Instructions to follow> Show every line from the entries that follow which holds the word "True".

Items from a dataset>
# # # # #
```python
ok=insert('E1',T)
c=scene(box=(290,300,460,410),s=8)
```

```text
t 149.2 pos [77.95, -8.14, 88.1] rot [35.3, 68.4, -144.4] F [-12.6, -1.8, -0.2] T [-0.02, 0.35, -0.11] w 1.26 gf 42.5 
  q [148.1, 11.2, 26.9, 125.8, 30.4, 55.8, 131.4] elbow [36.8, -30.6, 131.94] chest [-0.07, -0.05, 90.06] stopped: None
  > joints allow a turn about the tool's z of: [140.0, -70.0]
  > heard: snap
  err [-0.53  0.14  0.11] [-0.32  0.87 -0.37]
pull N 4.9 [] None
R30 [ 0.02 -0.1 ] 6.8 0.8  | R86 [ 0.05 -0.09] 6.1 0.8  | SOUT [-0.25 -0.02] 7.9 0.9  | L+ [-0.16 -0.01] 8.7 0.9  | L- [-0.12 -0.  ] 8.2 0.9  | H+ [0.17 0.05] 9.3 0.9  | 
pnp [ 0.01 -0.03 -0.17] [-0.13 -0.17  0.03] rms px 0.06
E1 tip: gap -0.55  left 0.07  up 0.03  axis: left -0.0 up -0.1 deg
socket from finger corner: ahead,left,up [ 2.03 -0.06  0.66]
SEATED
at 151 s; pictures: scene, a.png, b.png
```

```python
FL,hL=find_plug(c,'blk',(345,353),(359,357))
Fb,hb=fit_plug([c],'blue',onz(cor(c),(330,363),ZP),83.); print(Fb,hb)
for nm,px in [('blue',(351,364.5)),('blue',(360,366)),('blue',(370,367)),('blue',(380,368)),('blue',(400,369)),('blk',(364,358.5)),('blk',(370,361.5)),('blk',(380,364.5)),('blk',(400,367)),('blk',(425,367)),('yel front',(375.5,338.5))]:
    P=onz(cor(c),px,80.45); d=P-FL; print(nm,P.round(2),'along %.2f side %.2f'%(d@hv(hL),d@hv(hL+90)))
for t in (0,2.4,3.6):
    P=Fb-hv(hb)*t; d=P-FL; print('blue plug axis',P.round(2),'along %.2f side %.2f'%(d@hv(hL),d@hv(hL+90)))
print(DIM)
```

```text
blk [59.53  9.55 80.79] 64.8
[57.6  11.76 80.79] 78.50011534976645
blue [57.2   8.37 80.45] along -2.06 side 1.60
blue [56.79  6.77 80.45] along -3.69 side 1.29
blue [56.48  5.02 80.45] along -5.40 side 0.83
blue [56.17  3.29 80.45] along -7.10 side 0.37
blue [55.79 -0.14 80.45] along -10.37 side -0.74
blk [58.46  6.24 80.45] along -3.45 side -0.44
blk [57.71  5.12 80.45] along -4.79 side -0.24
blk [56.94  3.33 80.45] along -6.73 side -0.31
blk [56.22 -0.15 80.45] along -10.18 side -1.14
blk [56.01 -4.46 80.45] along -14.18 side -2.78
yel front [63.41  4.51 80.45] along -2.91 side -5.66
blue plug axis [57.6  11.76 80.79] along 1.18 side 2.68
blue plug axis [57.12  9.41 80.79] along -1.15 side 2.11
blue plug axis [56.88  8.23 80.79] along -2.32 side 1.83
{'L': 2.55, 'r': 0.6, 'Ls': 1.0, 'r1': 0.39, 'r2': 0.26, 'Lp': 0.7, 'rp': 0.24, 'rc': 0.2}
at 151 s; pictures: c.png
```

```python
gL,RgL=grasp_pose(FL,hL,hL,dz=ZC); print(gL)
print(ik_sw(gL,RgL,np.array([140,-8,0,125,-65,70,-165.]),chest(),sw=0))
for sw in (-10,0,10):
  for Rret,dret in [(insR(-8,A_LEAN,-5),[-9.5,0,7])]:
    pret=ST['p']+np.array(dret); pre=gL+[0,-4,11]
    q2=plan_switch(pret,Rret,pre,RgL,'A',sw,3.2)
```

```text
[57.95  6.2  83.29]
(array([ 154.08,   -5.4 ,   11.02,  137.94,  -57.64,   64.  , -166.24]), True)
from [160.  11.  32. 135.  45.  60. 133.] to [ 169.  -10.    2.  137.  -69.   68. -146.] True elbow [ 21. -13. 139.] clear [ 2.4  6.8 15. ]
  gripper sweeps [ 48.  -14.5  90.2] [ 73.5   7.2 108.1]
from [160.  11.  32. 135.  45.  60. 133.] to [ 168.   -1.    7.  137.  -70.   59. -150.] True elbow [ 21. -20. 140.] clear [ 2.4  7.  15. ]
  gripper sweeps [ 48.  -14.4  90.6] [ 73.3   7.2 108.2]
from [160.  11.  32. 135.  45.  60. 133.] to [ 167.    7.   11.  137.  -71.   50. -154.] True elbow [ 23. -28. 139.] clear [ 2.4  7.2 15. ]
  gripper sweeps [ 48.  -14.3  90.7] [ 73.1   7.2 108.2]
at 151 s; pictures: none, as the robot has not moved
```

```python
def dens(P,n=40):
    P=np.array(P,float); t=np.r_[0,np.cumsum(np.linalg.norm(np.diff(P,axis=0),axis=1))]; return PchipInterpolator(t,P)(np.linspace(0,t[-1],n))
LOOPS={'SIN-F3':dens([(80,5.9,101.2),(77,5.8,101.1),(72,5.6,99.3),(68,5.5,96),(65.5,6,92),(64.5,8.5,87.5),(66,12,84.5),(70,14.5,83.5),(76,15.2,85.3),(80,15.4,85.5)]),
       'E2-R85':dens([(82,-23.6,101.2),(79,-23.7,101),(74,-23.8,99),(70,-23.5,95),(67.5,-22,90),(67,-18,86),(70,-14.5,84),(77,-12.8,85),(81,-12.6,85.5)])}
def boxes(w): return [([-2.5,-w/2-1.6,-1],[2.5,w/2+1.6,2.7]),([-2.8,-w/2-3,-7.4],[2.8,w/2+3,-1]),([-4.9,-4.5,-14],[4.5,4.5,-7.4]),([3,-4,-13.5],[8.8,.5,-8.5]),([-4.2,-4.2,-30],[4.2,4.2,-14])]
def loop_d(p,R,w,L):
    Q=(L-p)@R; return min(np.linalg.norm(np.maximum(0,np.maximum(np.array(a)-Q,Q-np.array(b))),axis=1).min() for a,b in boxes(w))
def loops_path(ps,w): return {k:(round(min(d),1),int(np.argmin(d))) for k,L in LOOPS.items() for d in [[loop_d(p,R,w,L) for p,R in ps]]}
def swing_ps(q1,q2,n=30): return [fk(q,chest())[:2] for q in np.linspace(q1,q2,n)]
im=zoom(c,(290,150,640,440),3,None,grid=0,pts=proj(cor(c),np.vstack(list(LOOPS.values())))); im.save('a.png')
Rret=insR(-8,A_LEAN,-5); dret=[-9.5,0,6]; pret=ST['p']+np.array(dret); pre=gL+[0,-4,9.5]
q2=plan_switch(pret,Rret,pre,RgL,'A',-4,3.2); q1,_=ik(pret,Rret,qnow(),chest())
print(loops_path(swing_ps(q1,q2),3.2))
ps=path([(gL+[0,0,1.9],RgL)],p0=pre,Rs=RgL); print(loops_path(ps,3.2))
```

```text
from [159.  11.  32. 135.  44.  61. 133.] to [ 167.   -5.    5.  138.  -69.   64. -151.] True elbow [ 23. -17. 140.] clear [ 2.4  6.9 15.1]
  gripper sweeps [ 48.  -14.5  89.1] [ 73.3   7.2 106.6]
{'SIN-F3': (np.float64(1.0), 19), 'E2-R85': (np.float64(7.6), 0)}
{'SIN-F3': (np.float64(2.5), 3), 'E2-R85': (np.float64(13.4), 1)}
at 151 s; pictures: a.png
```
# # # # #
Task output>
(array([ 154.08,   -5.4 ,   11.02,  137.94,  -57.64,   64.  , -166.24]), True)
from [160.  11.  32. 135.  45.  60. 133.] to [ 169.  -10.    2.  137.  -69.   68. -146.] True elbow [ 21. -13. 139.] clear [ 2.4  6.8 15. ]
from [160.  11.  32. 135.  45.  60. 133.] to [ 168.   -1.    7.  137.  -70.   59. -150.] True elbow [ 21. -20. 140.] clear [ 2.4  7.  15. ]
from [160.  11.  32. 135.  45.  60. 133.] to [ 167.    7.   11.  137.  -71.   50. -154.] True elbow [ 23. -28. 139.] clear [ 2.4  7.2 15. ]
from [159.  11.  32. 135.  44.  61. 133.] to [ 167.   -5.    5.  138.  -69.   64. -151.] True elbow [ 23. -17. 140.] clear [ 2.4  6.9 15.1]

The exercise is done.